Leary was arrested for armed robbery-charged, along with two others, with the holdup of a savings and loan company-then acquitted when the witnesses, in court, changed their previous testimony and could not make a positive identification of Leary.
Leary was arrested for the attempted murder of Ronnie J. Hughes in a dope pad on Orchestra Place and released on bond. A week later Ronnie J. Hughes was killed in front of a bar on Twelfth Street by an unknown assailant. Three days later the two men who had witnessed the dope-pad shooting were found at the foot of Twenty-third Street near the river; both had been bound and shot through the head at close range.
Leary walked into the Veterans Administration Hospital in Allen Park claiming to be the President of the United States. A week later he checked into the Battle Creek V.A. hospital and remained under observation five days.
Leary shot and severely wounded a man in a bar on Cass Avenue over a ten-dollar gambling debt. The charge was reduced to felonious assault, and Leary was sent to Jackson to serve a three and a half to four. His lawyer appealed, basing his case on Leary’s history of mental illness, and he was transferred to the Ionia State Hospital. Three months later he was released.
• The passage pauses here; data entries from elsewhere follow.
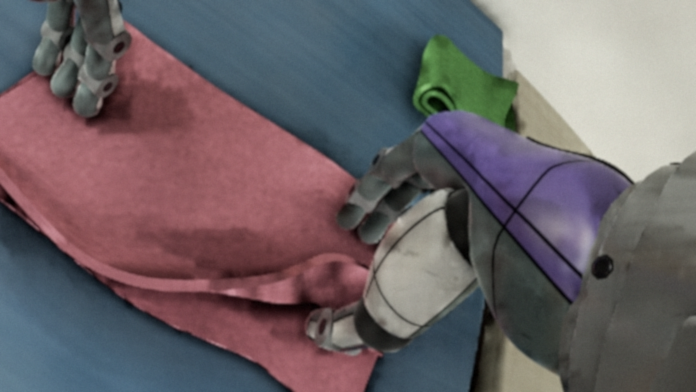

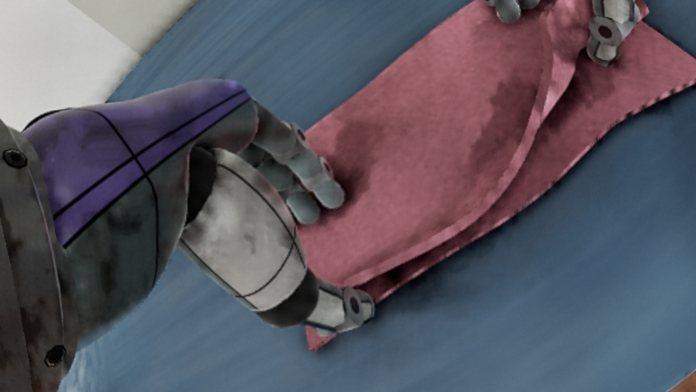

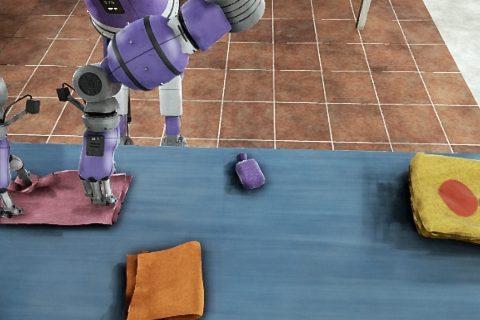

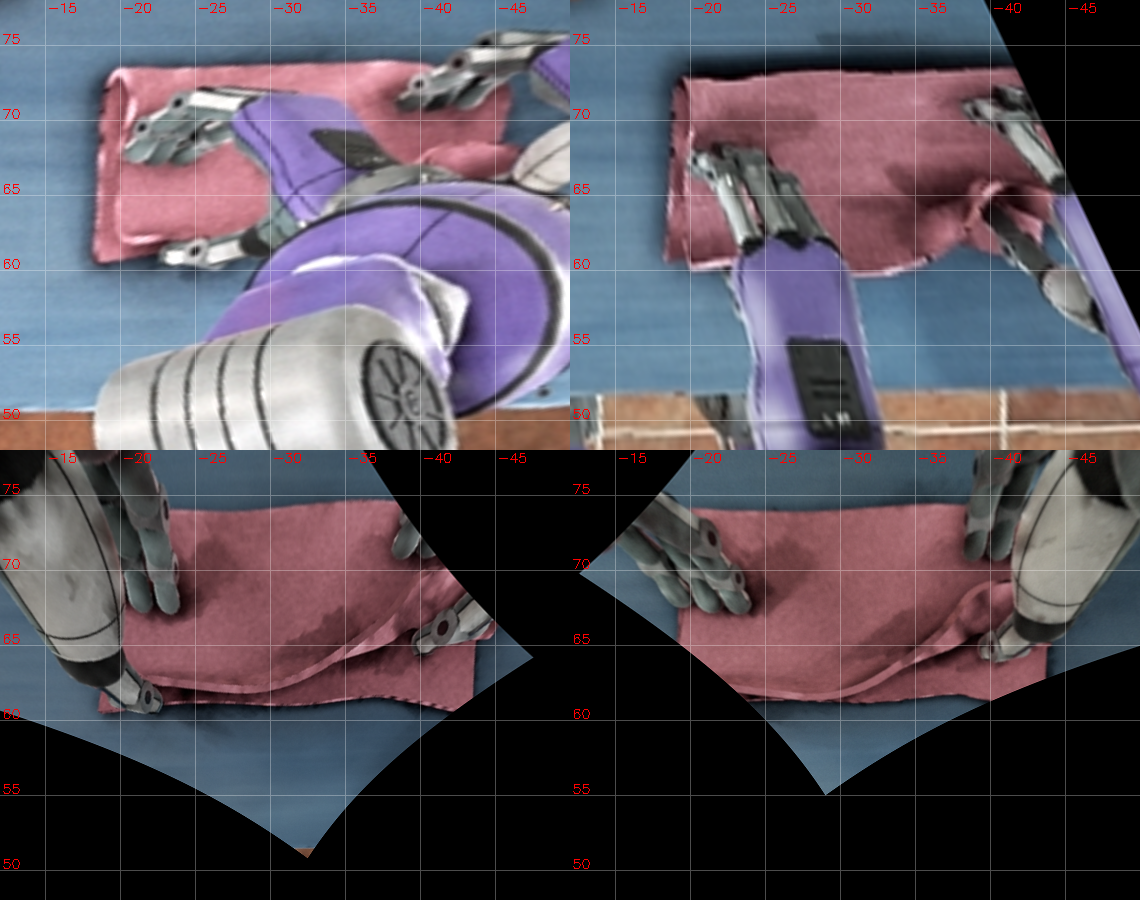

Leary shot and killed a man by the name of Teddy “Too Much” Smith in his white Eldorado while Teddy Smith’s three-year-old son, sitting in the front seat, watched.
A police informant who knew Leary said, “Bobby told me one time he never had to worry about going to jail for very long on account he had a act he put on.” The man pointed to his head.
Leary told a state psychiatrist he had probably killed twenty people. Following the shooting of Teddy Smith, he gave the police the names of ten victims after he was promised immunity from prosecution. The police believed he was telling the truth about eight of the victims and closed those cases. Most of the victims lived in Leary’s neighborhood and were involved commercially in narcotics. Few, if anybody, would miss them; especially the police. Leary was brought to trial for the murder of Teddy Smith, was again judged insane, and was committed to the state’s Center for Forensic Psychiatry at Ypsilanti.